A edição de 2026 será a última antes do encerramento do programa, em razão de cortes orçamentários. O contexto confere caráter simbólico adicional à premiação recebida pela Rigitrac AG.
O reconhecimento institucional sinaliza que inovações energéticas podem surgir fora de grandes centros urbanos, a partir de necessidades práticas identificadas em fazendas e regiões montanhosas.
Projeções, autossuficiência energética e próxima geração
O SKE 40 está alinhado à tendência de autossuficiência energética em propriedades rurais, permitindo que fazendas utilizem eletricidade gerada por painéis solares ou pequenas turbinas eólicas para abastecer seus próprios veículos.
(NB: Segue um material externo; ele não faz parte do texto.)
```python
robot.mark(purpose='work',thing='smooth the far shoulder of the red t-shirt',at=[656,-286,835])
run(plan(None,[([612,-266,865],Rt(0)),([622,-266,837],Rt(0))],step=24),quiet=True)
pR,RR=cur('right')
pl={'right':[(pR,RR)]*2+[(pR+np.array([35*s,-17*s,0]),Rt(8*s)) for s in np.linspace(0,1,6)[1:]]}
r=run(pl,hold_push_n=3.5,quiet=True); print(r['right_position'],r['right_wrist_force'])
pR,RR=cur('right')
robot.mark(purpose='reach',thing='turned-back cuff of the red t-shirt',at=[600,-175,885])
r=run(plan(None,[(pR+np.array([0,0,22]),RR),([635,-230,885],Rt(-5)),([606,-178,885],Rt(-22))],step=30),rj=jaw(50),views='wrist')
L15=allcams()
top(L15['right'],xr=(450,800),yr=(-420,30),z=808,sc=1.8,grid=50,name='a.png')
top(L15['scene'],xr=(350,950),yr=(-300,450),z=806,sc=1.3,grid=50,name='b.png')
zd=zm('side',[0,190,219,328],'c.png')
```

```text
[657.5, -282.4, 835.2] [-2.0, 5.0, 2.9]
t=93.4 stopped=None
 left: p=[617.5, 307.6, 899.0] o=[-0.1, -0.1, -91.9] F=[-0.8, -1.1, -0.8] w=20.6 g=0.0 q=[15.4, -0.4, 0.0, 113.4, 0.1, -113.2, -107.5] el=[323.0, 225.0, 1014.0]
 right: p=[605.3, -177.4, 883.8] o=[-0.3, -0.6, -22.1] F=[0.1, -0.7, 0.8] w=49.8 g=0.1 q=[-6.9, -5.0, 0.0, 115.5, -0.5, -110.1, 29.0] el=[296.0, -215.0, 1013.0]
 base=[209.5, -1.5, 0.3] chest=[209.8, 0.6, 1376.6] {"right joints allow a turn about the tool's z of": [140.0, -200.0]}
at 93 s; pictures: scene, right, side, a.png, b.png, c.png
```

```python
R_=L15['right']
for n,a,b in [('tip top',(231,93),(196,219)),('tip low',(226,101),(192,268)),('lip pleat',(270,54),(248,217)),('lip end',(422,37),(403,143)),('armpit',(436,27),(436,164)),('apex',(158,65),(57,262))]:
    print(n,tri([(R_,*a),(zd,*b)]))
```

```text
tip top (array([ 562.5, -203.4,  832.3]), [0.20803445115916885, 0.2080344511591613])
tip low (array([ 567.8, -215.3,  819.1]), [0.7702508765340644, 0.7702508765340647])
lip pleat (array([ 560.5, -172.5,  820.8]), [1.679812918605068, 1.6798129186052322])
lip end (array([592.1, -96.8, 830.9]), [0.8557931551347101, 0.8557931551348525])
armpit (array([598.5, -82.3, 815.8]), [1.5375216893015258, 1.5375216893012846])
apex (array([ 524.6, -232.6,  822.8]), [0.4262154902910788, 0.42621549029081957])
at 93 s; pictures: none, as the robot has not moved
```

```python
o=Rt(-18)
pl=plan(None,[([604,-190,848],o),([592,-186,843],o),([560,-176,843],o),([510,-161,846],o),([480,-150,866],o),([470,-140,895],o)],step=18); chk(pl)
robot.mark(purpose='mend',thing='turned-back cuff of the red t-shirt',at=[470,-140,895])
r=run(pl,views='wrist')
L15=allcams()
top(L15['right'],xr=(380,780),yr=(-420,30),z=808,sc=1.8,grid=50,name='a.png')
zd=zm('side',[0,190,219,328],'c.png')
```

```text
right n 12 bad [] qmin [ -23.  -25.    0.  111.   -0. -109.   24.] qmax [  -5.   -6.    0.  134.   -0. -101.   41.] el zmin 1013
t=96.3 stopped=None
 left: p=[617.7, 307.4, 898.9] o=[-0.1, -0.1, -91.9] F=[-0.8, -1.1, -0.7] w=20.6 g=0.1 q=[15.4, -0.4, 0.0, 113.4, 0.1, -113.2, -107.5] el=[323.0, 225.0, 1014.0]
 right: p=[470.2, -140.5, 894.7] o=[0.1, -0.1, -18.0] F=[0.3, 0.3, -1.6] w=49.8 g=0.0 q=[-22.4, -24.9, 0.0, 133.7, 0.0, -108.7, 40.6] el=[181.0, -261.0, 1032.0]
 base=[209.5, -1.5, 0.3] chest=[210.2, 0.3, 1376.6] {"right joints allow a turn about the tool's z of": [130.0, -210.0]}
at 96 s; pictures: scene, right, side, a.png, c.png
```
Esse ciclo energético local reduz custos operacionais e emissões simultaneamente, já sendo aplicado em diversas propriedades na Suíça e na Alemanha. A solução deixa de ser conceitual e passa a integrar a rotina produtiva.
A família Knüsel trabalha no desenvolvimento de uma versão maior do trator, voltada a tarefas mais exigentes. O objetivo anunciado é avançar para segmentos onde o diesel ainda domina amplamente.
Nos próximos dois anos, a empresa pretende ampliar a eletrificação para trabalhos pesados, mantendo a lógica de integração entre produção local de energia e uso direto em máquinas agrícolas e municipais.